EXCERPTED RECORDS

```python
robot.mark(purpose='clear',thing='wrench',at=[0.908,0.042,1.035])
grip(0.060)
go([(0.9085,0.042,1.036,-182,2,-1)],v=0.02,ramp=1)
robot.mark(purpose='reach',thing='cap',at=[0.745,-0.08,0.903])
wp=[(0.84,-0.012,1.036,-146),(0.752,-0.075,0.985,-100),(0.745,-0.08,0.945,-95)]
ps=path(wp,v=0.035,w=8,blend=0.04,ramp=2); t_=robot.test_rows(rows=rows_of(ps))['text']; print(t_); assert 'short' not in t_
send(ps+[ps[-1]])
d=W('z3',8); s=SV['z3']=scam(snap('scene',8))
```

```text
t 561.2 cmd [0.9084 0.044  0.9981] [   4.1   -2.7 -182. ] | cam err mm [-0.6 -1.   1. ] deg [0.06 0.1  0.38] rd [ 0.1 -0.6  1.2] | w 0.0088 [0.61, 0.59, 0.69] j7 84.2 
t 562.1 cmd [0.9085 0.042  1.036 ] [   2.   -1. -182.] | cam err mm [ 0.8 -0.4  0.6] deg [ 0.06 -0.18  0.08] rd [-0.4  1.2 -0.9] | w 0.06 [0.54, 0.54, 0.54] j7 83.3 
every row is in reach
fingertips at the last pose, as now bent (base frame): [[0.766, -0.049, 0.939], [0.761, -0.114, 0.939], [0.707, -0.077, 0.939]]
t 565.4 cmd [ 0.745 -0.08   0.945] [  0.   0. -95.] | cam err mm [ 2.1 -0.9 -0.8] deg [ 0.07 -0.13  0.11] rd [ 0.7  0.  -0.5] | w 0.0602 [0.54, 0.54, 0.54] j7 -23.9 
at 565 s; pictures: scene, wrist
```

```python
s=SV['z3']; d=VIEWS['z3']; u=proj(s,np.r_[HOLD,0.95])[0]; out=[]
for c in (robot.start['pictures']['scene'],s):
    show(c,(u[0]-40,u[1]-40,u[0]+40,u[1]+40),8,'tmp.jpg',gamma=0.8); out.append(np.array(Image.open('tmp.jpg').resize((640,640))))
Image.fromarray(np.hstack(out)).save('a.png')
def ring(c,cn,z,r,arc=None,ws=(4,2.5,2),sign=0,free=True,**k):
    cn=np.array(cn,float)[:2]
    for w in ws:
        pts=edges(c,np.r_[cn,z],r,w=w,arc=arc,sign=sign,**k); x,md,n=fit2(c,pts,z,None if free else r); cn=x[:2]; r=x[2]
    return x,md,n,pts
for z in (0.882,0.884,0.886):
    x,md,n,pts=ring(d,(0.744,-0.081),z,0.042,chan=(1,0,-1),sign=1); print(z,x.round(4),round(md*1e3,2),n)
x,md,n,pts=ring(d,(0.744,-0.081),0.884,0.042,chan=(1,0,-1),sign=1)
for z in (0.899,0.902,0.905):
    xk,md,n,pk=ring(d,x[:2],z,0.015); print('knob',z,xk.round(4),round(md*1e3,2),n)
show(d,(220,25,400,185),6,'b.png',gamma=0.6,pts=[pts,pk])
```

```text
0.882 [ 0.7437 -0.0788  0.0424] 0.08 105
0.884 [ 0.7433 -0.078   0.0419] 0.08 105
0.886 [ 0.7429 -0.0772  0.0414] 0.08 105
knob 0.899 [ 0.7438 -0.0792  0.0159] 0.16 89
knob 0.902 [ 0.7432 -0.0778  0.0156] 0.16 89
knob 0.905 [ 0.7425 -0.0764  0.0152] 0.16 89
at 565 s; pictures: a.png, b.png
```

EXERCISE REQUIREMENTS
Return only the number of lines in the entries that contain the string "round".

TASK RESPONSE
2